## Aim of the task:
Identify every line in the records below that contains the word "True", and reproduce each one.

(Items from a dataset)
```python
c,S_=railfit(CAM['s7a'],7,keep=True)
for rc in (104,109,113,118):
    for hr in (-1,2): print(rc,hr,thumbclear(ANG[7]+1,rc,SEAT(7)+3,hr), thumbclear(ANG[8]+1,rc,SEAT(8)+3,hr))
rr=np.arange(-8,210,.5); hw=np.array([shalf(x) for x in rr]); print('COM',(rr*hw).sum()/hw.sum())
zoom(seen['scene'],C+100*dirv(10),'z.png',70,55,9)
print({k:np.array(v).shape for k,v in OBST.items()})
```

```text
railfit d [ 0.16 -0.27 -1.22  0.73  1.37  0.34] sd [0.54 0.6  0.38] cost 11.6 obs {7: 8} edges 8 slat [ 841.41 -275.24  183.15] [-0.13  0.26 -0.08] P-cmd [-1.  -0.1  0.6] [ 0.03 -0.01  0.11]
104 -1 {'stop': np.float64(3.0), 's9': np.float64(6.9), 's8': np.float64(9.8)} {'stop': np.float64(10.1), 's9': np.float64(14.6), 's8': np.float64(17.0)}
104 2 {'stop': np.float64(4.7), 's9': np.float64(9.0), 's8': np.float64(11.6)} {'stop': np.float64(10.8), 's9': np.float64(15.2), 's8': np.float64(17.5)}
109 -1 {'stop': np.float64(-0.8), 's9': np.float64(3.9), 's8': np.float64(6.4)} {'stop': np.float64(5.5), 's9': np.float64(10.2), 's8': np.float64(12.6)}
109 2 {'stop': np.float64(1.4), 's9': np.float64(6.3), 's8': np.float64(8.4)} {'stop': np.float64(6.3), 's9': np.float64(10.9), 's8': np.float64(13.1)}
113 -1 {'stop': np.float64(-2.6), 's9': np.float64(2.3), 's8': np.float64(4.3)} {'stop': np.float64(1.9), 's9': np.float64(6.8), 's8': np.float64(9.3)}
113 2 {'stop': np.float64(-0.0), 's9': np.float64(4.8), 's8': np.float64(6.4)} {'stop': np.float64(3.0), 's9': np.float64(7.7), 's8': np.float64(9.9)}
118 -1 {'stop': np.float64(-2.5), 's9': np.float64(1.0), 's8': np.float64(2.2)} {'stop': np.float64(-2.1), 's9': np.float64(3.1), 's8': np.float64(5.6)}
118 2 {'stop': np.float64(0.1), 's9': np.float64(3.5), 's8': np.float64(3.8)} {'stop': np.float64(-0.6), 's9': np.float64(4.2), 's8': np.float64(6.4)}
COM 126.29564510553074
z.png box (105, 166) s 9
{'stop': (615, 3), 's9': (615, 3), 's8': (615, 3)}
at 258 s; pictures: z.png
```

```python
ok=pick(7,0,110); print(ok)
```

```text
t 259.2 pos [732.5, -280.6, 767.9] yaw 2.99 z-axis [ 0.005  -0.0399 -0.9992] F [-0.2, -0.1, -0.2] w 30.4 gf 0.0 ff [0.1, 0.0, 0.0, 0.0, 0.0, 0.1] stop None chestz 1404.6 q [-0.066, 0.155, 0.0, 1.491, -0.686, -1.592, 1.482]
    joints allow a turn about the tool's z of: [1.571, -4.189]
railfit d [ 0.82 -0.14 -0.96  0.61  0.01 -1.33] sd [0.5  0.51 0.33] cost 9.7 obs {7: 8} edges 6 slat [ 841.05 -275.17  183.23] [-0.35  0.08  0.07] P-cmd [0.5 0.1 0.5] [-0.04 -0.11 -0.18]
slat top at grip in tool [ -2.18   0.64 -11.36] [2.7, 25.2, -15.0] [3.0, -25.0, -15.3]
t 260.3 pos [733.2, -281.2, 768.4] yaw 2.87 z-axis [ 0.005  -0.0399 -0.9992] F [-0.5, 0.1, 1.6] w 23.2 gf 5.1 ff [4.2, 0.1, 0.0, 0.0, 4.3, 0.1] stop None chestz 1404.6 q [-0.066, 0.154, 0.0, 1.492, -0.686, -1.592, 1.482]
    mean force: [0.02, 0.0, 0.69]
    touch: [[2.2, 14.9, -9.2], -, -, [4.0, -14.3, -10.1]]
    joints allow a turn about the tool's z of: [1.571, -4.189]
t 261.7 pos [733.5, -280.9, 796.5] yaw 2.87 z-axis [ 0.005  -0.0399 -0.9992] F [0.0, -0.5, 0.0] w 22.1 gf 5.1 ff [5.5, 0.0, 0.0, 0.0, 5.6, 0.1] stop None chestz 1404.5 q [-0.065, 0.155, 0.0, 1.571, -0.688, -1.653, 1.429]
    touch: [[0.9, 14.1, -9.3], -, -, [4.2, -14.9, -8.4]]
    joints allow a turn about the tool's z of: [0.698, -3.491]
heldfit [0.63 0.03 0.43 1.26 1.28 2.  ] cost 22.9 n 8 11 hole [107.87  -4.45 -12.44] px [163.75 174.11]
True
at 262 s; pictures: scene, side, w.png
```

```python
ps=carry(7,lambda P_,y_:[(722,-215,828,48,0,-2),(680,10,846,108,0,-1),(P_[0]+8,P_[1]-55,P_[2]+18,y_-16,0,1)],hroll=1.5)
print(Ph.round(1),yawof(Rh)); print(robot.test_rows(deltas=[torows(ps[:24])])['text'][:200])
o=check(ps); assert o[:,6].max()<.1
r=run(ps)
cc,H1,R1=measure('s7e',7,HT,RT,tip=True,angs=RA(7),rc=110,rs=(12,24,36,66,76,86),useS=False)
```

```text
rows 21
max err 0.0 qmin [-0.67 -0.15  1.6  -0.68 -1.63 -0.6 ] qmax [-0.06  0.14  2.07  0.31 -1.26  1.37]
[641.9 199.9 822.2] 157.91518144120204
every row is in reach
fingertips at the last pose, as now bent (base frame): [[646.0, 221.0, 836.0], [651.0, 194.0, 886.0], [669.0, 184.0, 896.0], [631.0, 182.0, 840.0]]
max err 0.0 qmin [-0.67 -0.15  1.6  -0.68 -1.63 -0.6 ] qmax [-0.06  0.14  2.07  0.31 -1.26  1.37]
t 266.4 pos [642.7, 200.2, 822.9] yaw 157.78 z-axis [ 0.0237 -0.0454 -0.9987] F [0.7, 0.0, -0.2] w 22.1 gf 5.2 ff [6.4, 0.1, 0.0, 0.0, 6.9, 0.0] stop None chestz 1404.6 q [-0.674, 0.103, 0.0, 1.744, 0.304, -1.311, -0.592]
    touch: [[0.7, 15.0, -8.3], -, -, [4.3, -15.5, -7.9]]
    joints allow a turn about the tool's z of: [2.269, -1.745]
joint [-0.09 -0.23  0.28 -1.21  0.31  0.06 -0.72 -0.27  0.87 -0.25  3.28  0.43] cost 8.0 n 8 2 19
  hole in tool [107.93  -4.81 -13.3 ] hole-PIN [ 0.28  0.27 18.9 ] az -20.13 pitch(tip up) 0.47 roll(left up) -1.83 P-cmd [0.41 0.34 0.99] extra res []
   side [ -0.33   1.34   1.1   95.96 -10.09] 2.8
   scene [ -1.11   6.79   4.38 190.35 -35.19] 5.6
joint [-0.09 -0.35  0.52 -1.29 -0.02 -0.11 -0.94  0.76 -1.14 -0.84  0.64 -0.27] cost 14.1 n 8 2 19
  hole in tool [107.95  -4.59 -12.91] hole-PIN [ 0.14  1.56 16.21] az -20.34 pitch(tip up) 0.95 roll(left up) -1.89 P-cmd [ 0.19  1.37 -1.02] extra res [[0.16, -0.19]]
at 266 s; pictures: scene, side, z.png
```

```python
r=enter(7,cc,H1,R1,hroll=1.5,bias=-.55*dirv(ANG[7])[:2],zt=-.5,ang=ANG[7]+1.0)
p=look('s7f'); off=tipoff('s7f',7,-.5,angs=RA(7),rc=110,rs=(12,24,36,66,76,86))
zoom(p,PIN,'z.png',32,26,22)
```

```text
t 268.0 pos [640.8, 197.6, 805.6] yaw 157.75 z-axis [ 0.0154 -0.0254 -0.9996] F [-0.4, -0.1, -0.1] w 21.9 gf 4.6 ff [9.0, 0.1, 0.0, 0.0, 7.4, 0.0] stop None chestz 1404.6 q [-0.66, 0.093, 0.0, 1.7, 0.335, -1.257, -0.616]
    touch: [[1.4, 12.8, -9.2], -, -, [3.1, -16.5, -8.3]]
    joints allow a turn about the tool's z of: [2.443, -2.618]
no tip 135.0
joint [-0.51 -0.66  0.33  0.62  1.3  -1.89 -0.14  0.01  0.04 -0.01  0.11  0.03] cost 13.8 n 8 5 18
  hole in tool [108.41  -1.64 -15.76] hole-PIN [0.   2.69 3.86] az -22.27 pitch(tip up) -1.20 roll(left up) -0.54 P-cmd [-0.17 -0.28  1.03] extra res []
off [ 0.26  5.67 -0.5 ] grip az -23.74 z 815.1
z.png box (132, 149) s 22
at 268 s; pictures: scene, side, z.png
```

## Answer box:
c,S_=railfit(CAM['s7a'],7,keep=True)
True
cc,H1,R1=measure('s7e',7,HT,RT,tip=True,angs=RA(7),rc=110,rs=(12,24,36,66,76,86),useS=False)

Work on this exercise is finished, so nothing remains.